The overall use of IoT in the manufacturing sector has revolutionized the manufacturing industry by introducing smart sensors and advanced networking technology. The IoT ecosystem connects heterogeneous processes, personnel, resources, devices, sensors, robotics, heavy machineries, and business procedures in a cohesive way to attain optimum resource usage and enhance the productivity of business processes. In any manufacturing environment, the technologies and devices used to perform everyday tasks vary as per the application, department, laboratory, floor, and building. This is especially true for the environmental and temperature monitoring of the manufacturing environments for some specific applications. The infrastructure required for manufacturing activities is huge and varies according to the industry requirements. IoT devices and control systems are widely used for tracking assets and monitoring the manufacturing tools to obtain and share real-time information, as the finished goods make their way down the production line. In many organizations, streaming the data from manufacturing machines, industrial equipment, pipelines, and other remote devices connected to the IoT creates a massive glut of operational data, which can be analyzed and used for the centralized monitoring of the manufacturing infrastructure.

Centralized monitoring of the manufacturing processes in the automotive industry is executed using indoor location systems. In this system, process operators, manufacturing equipment, and supporting parts are located with the help of radio communication systems. The radio transceiver is arranged in a network of active and passive radio receivers placed on personnel, equipment, or parts. Based on the radio triangulation method, the location of all the resources and parts involved in the manufacturing process is determined. The IoT devices used in the transceivers communicate with each other with the help of routers, switches, and other networking devices. IoT devices are being widely used for the implementation of predictive maintenance, which plays a significant role in managing the high-valued factory equipment. The predictive maintenance technique is designed to determine the condition of the in-service manufacturing equipment to predict when maintenance should be performed. This approach promises more cost savings over routine or time-based preventive maintenance, as tasks are performed only when required. Predictive maintenance is also used to evaluate the equipment condition and utilize non-destructive testing technologies, such as infrared, partial discharge and airborne ultrasonic corona detection, vibration analysis, sound level measurements, oil analysis, and other specific online tests.

Over the years, various communication technologies have advanced from hypothetical observations to readily-applied sciences that play a major role in many aspects of the modern life. These technologies include Wi-Fi, Bluetooth, ZigBee, Z-Wave, Insteon, and Digital Enhanced Cordless Telecommunications (DECT). Peer-to-peer solutions, such as AllSeen and Universal Plug and Play (UPnP), are also witnessing accelerated development, and they enable direct device-to-device communication. The growing number of wireless technologies now facilitates communication among devices. This increase in connectivity is expected to lead to a larger base of individuals interested in purchasing IoT devices. High-speed network connectivity has created many new options for organizations across industry verticals. The advancement in the high-speed wireless network technology and the growing number of devices enabled with this technology are increasing rapidly.

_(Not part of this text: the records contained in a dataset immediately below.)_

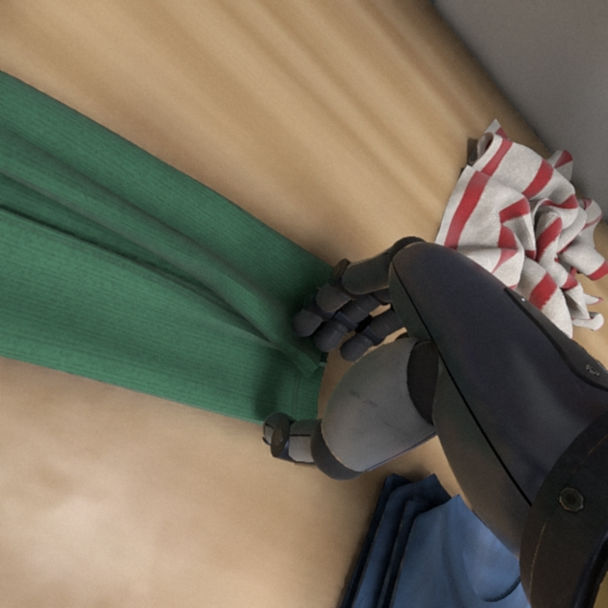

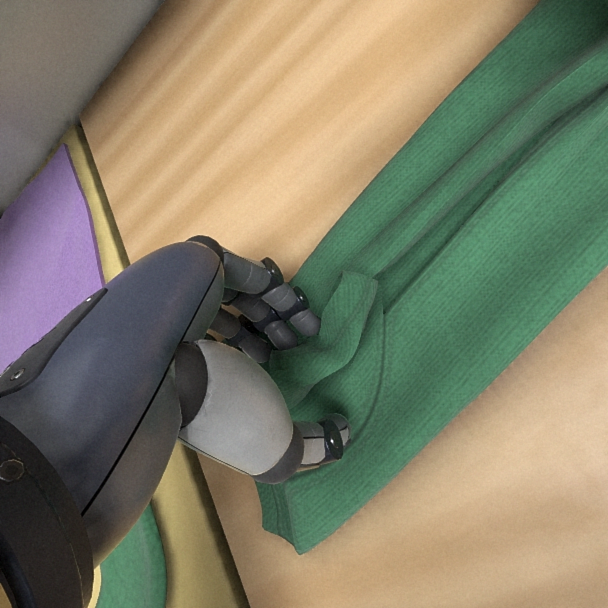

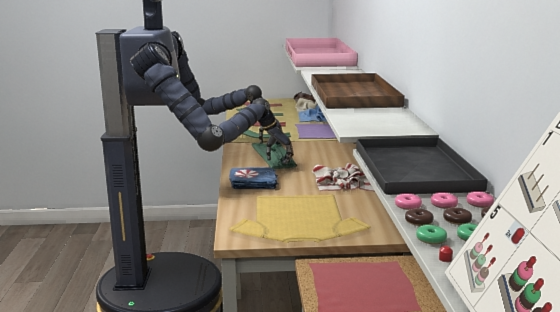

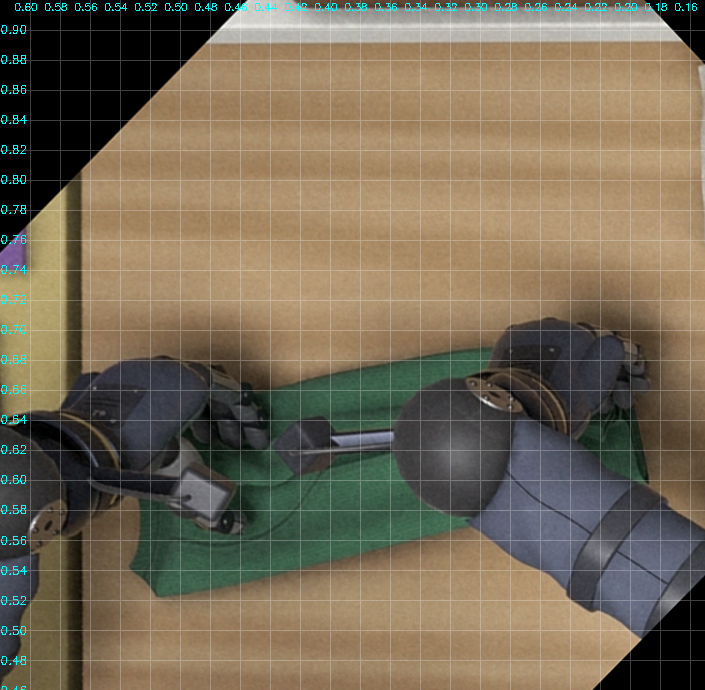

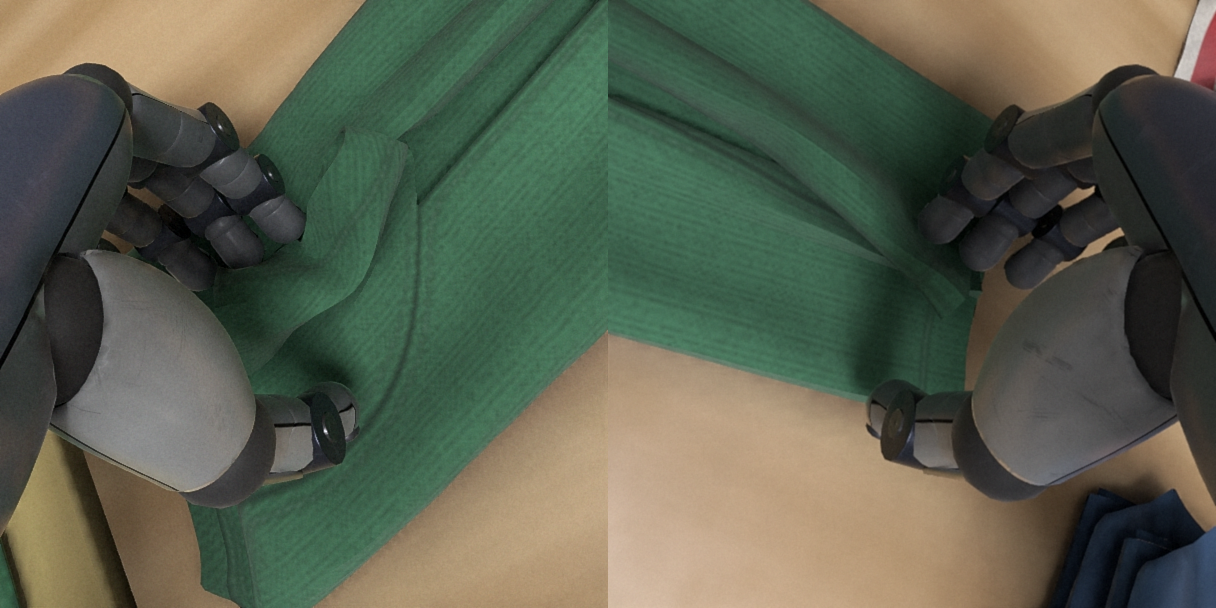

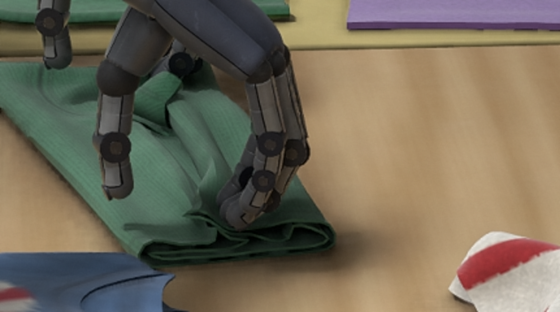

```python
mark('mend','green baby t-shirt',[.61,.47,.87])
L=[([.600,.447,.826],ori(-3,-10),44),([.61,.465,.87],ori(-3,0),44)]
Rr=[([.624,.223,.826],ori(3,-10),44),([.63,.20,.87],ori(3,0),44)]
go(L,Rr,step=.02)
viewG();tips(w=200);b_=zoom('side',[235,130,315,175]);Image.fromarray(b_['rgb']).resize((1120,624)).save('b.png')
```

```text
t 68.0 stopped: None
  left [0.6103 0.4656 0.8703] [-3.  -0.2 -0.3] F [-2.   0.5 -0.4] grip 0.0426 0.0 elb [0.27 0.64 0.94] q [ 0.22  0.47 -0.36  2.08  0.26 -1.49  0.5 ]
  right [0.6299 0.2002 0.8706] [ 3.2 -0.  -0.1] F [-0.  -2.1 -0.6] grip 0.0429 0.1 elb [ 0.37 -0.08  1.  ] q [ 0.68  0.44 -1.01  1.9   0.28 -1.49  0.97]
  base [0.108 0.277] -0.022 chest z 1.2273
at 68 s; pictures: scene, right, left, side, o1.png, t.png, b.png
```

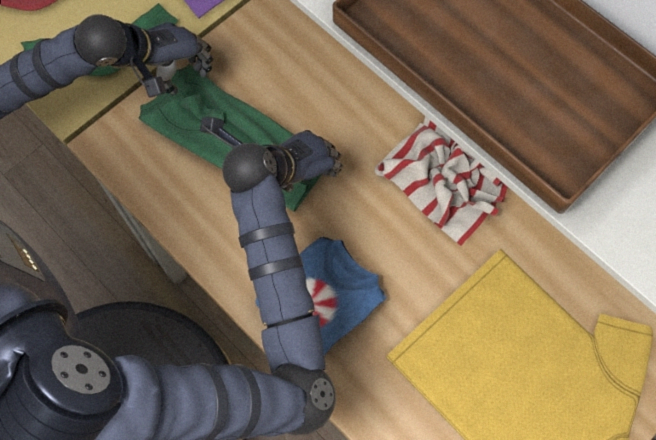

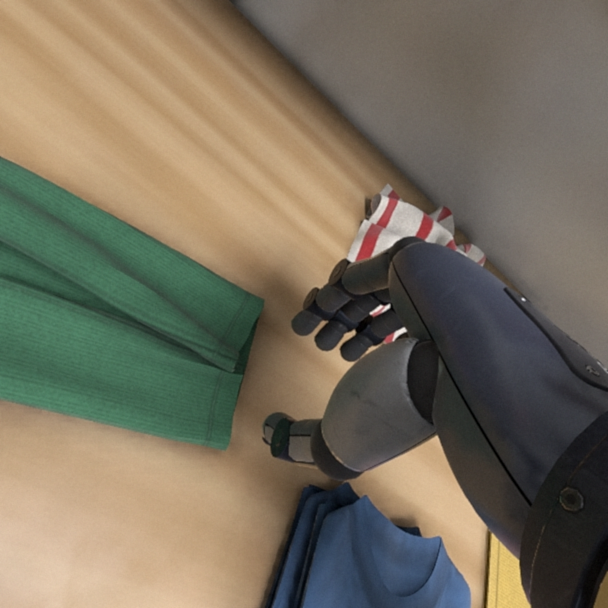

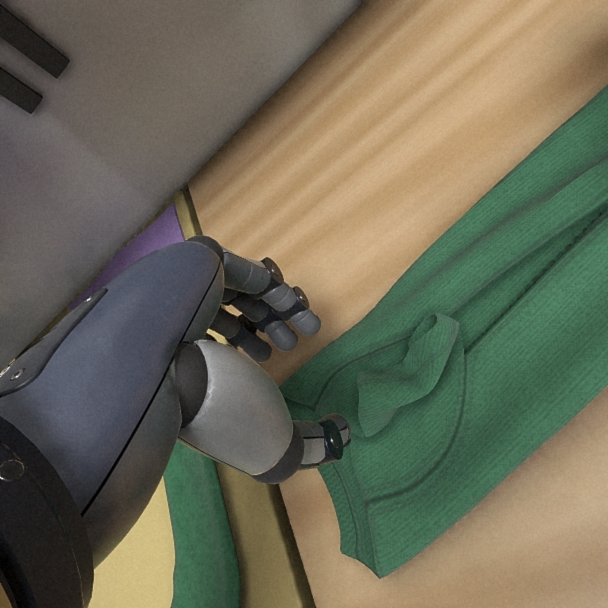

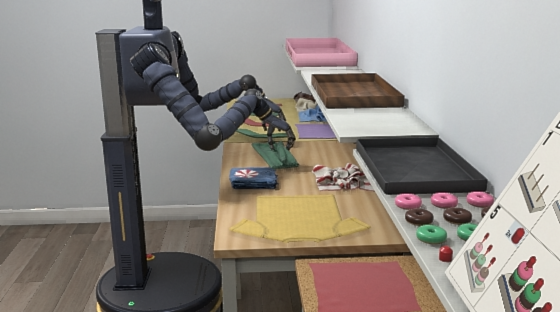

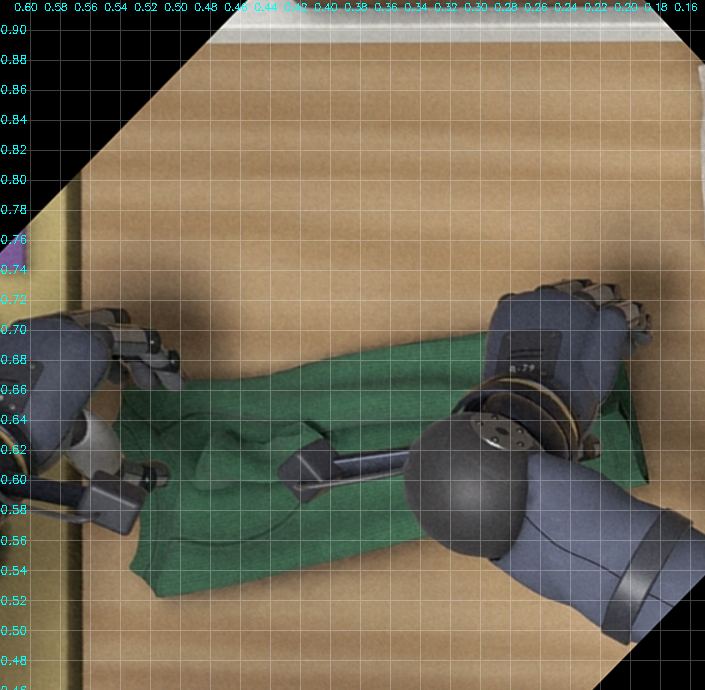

Long-term evolution (LTE) is a modern, high-speed wireless communications standard for the mobile phones and data terminals, which supports 4G services. It is easily deployed and optimizes the network connectivity by using separate radio links for the device-to-tower uplink and tower-to-device downlink. LTE is important, as it enables the more efficient use of the ever-limited spectrum available to connect low-power IoT devices with back-end systems. Additionally, the introduction and evolution of internet protocol version 6 (IPv6) are expected to drive the demand for connected technologies in organizations. The deployment of the IPv6 addresses would have a positive impact on IoT-connected devices. IPv6 also makes the management of networks easier, due to auto-pattern capabilities and provides advanced security and privacy measures.